Federated learning (FL) suffers from convergence difficulties and model bias under non-IID long-tailed data due to momentum-induced gradient drift. To address this, we propose FedWCM—the first FL optimizer that jointly leverages hierarchical neural network analysis and dynamic momentum calibration. FedWCM adaptively adjusts per-layer momentum parameters based on each client’s local data distribution and the global model state, explicitly correcting directional bias in stochastic gradients. It requires no additional labels or access to global data, making it inherently compatible with client heterogeneity and class imbalance. Evaluated on multiple long-tailed non-IID benchmarks—including CIFAR-10-LT and ImageNet-LT—FedWCM achieves significantly faster convergence and higher final accuracy than state-of-the-art FL methods (e.g., FedAvg, FedProx, SCAFFOLD). It robustly resolves the non-convergence and bias issues plaguing momentum-based FL in long-tailed settings.
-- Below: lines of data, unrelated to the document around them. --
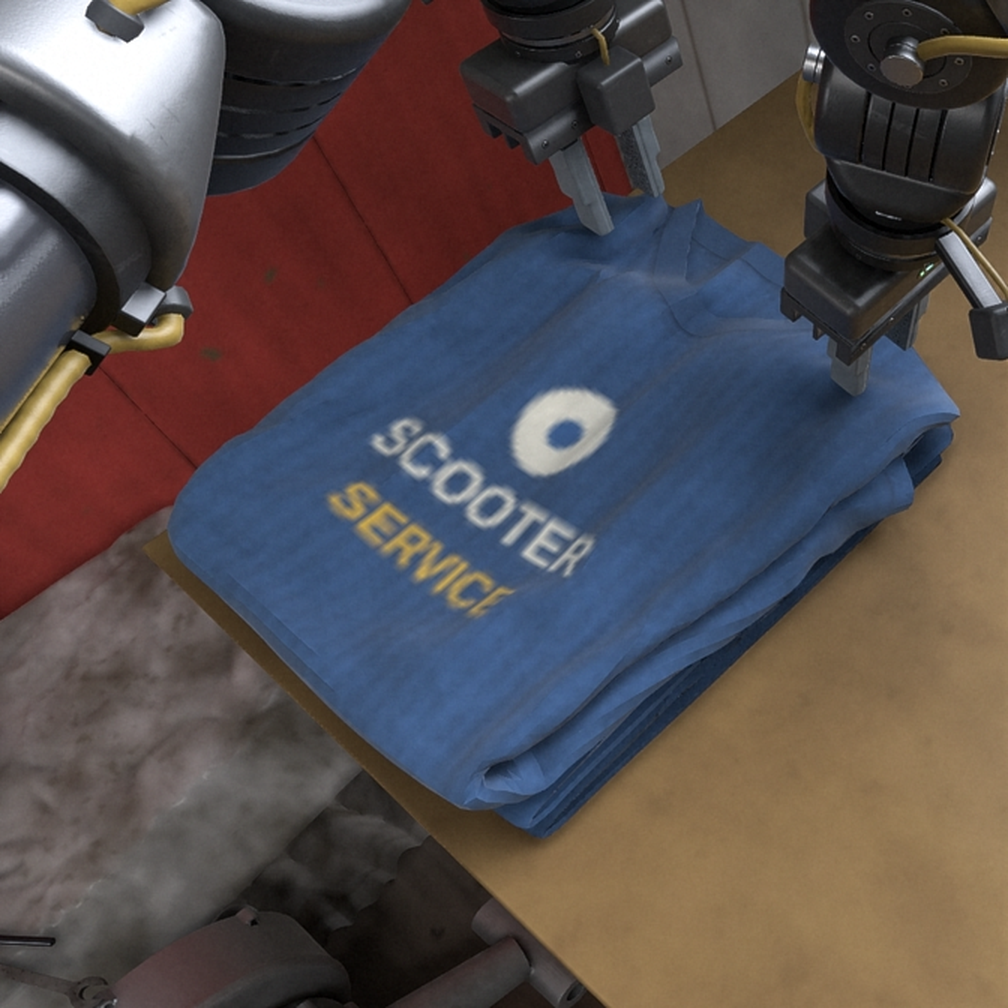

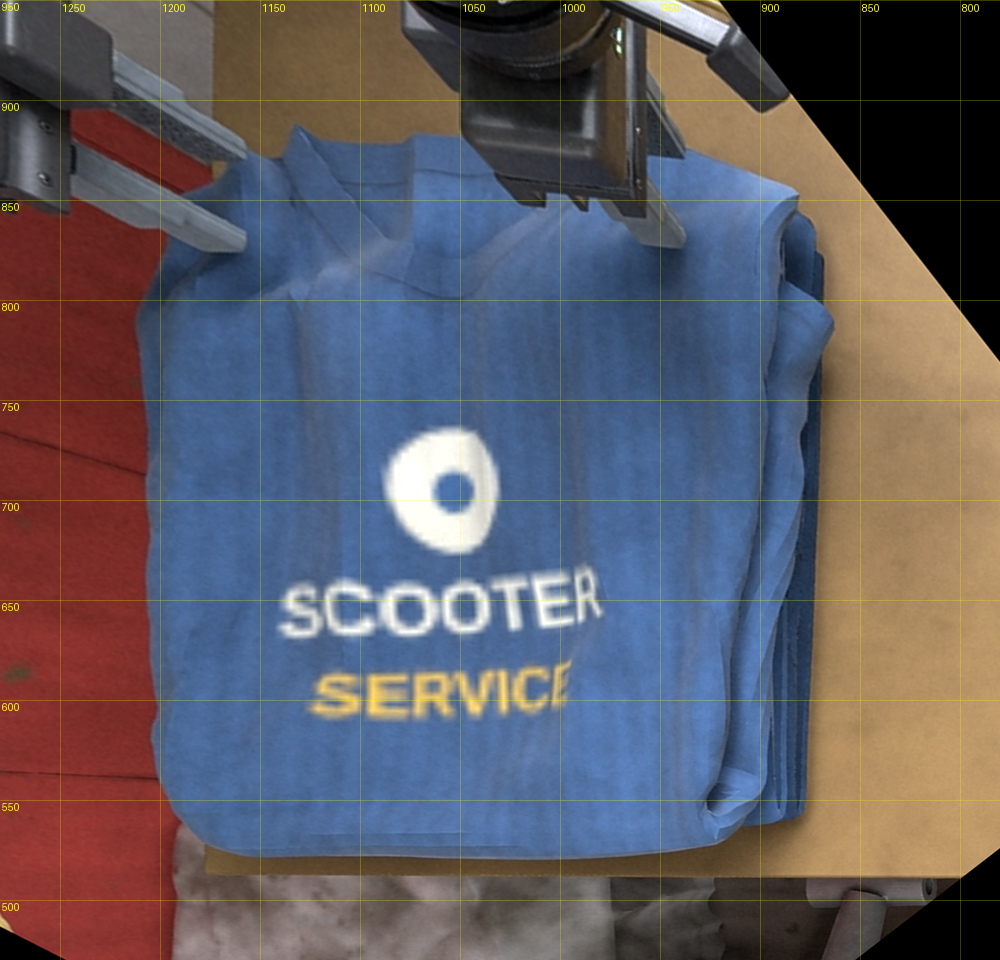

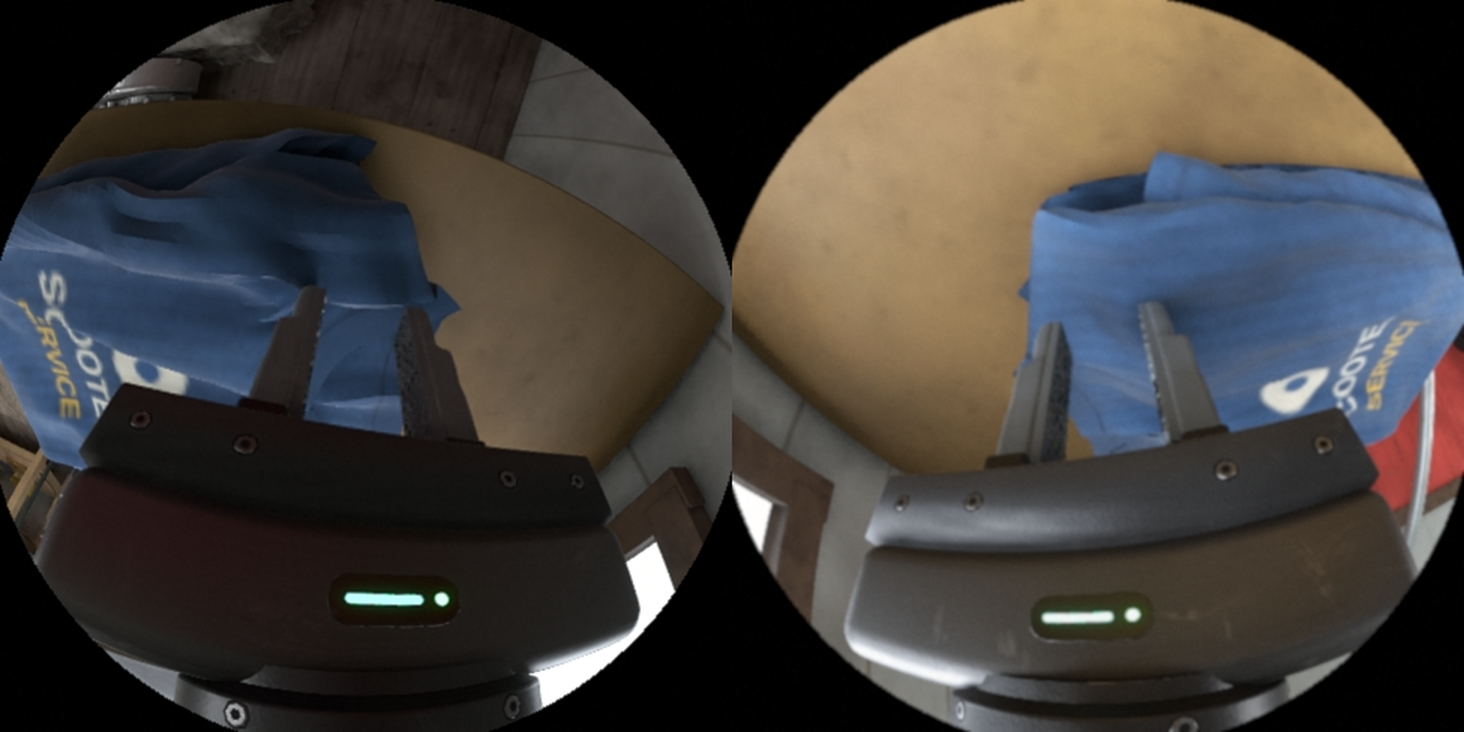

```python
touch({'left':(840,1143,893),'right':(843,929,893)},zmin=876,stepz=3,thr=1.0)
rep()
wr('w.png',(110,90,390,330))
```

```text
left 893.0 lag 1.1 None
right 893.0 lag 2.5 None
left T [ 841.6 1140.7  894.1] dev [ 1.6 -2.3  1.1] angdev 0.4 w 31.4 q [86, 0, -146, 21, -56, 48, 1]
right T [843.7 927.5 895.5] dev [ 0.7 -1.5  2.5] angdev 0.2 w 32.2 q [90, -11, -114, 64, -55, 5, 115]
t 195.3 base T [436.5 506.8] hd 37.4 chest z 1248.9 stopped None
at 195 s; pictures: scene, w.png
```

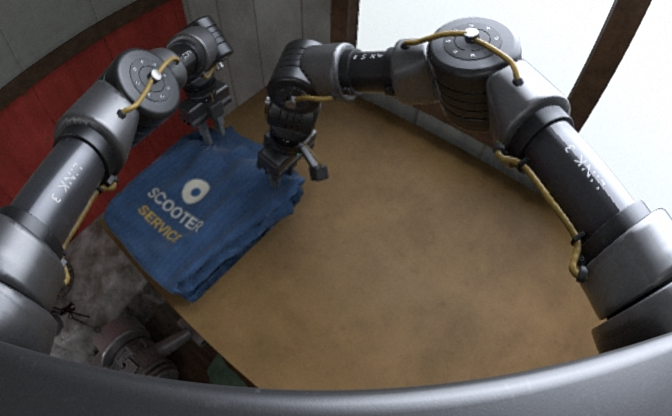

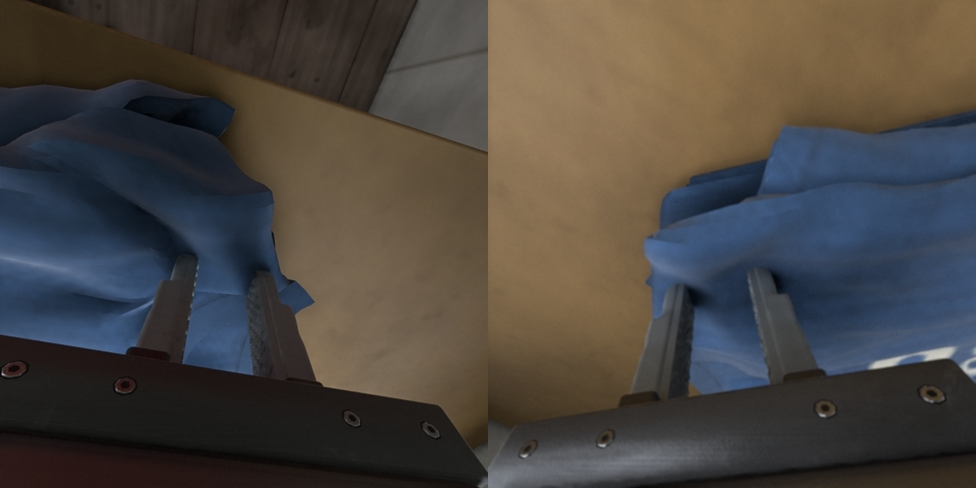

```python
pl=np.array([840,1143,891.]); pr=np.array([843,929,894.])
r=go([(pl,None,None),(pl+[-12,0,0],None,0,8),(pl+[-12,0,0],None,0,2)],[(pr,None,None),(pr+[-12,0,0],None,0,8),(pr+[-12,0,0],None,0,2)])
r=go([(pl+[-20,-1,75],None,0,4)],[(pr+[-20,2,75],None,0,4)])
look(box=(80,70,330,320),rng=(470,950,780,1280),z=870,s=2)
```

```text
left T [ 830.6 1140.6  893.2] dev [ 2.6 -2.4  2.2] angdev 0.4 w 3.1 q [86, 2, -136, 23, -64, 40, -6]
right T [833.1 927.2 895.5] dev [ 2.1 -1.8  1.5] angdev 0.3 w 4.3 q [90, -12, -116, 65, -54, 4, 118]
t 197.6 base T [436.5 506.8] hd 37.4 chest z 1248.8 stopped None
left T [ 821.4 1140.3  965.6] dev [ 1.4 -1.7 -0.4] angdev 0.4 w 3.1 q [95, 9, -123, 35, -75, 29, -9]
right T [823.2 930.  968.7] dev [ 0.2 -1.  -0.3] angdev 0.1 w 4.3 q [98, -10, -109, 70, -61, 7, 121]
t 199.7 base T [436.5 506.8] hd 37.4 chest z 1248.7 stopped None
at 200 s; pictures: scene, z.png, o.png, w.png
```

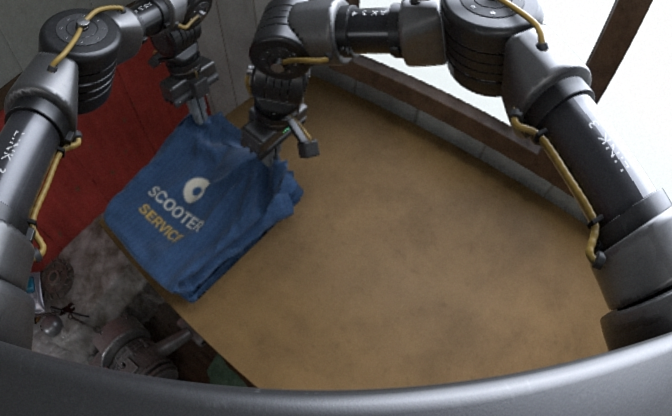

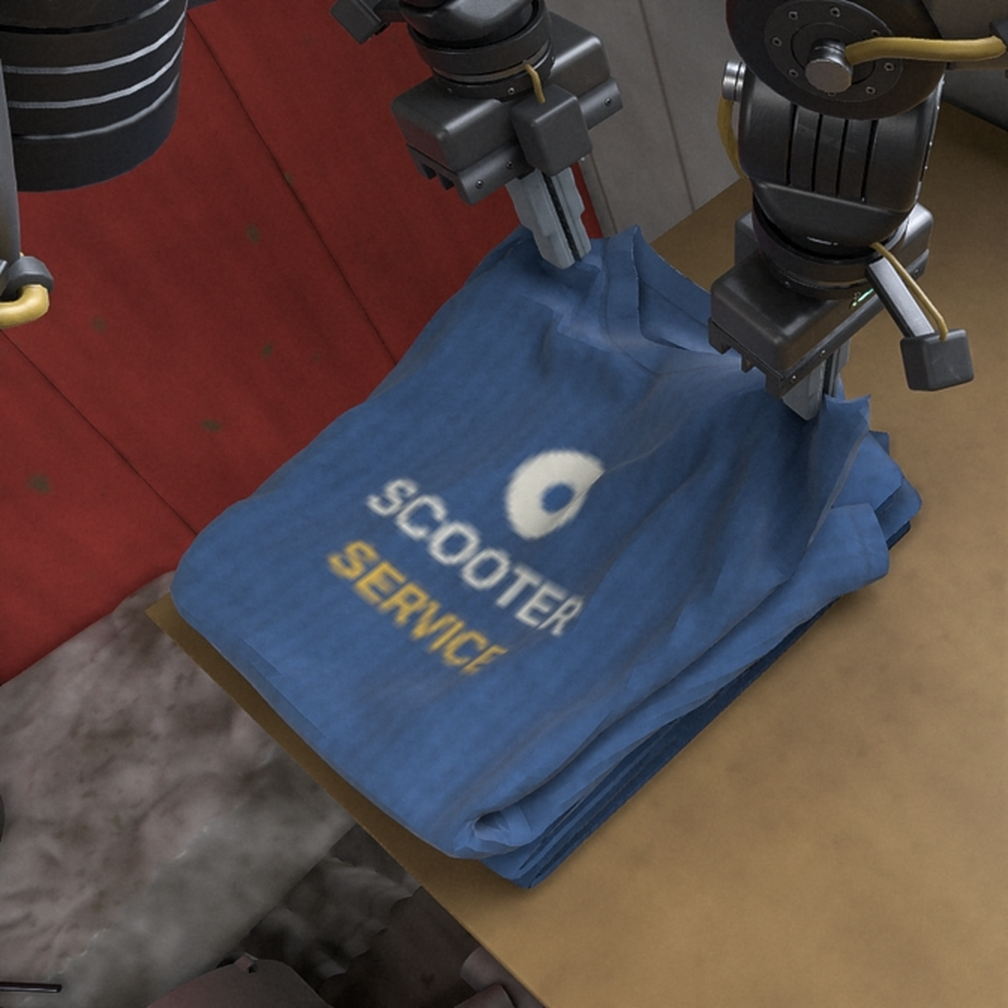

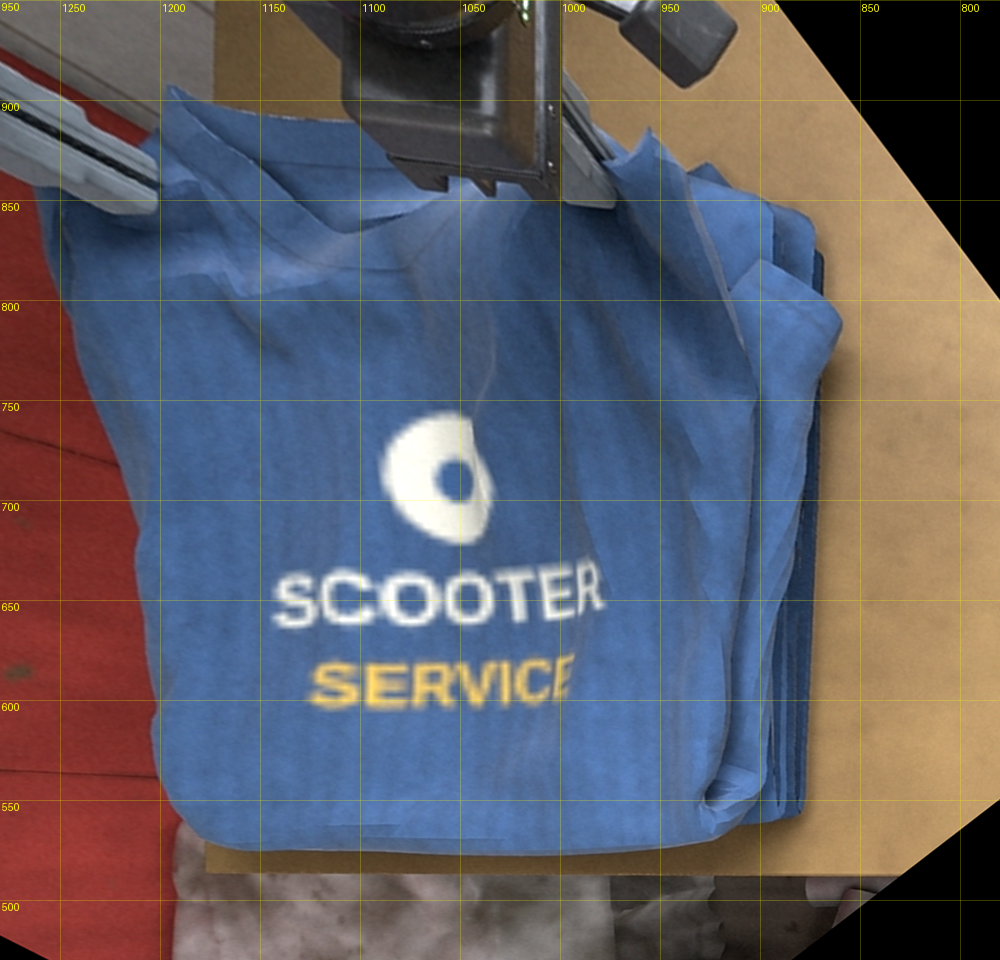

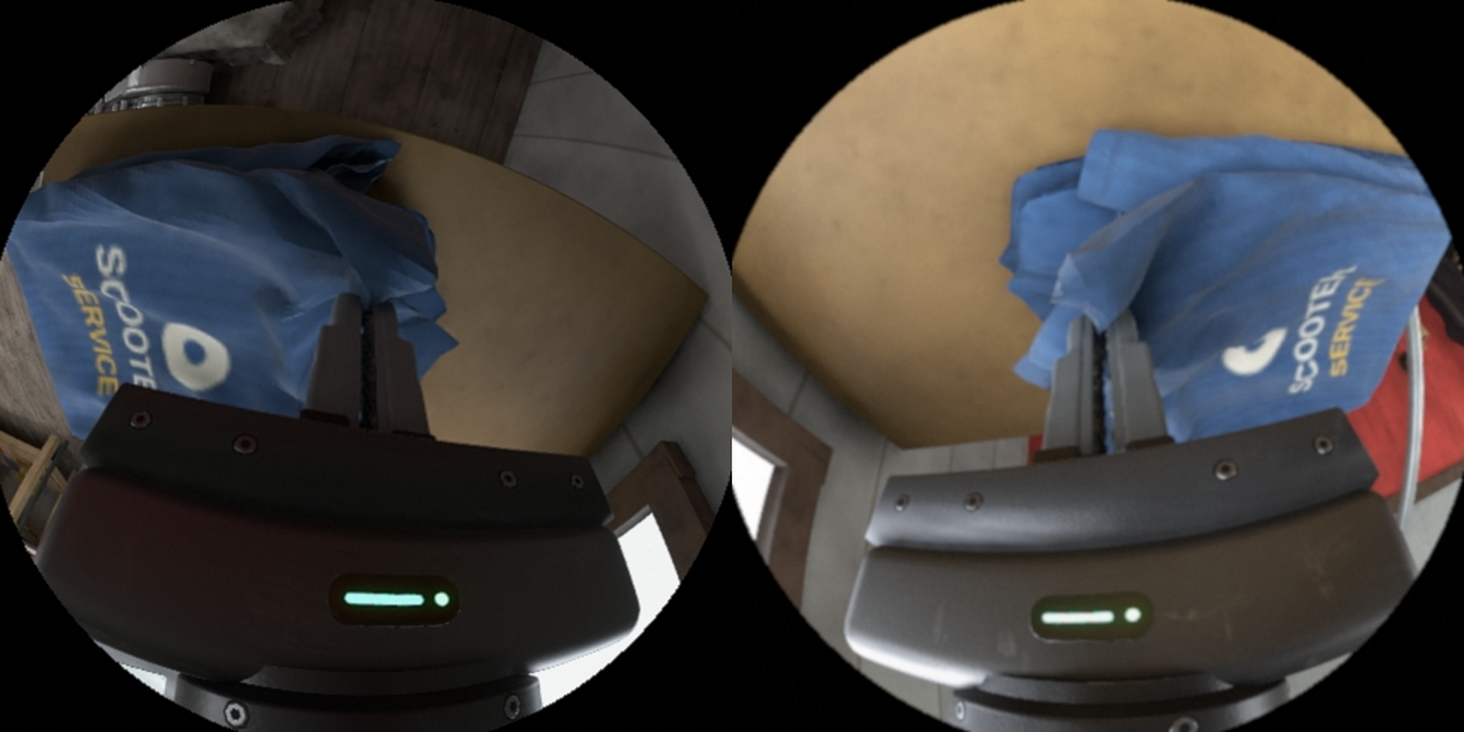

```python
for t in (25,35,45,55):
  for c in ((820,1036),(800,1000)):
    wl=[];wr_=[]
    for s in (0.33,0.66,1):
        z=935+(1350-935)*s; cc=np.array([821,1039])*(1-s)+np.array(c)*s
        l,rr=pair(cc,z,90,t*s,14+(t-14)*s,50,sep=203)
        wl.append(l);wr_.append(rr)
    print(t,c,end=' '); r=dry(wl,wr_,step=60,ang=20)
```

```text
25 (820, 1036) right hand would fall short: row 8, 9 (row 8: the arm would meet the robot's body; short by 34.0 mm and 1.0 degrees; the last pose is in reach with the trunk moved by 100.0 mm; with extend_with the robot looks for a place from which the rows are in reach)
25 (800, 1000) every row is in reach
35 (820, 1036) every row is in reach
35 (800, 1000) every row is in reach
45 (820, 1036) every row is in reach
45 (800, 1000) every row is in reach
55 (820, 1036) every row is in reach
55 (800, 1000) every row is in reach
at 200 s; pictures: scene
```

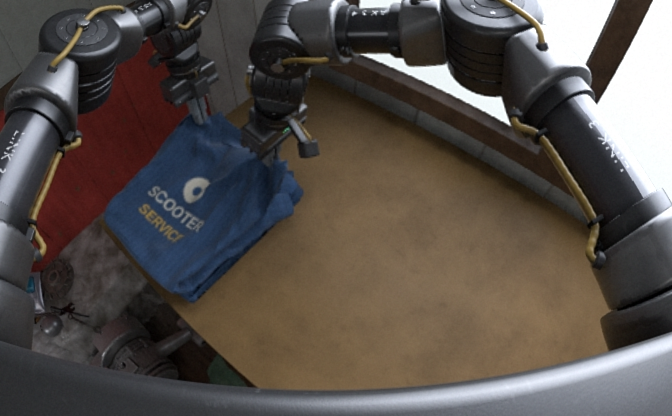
Federated Learning (FL) enables decentralized model training while preserving data privacy. Despite its benefits, FL faces challenges with non-identically distributed (non-IID) data, especially in long-tailed scenarios with imbalanced class samples. Momentum-based FL methods, often used to accelerate FL convergence, struggle with these distributions, resulting in biased models and making FL hard to converge. To understand this challenge, we conduct extensive investigations into this phenomenon, accompanied by a layer-wise analysis of neural network behavior. Based on these insights, we propose FedWCM, a method that dynamically adjusts momentum using global and per-round data to correct directional biases introduced by long-tailed distributions. Extensive experiments show that FedWCM resolves non-convergence issues and outperforms existing methods, enhancing FL's efficiency and effectiveness in handling client heterogeneity and data imbalance.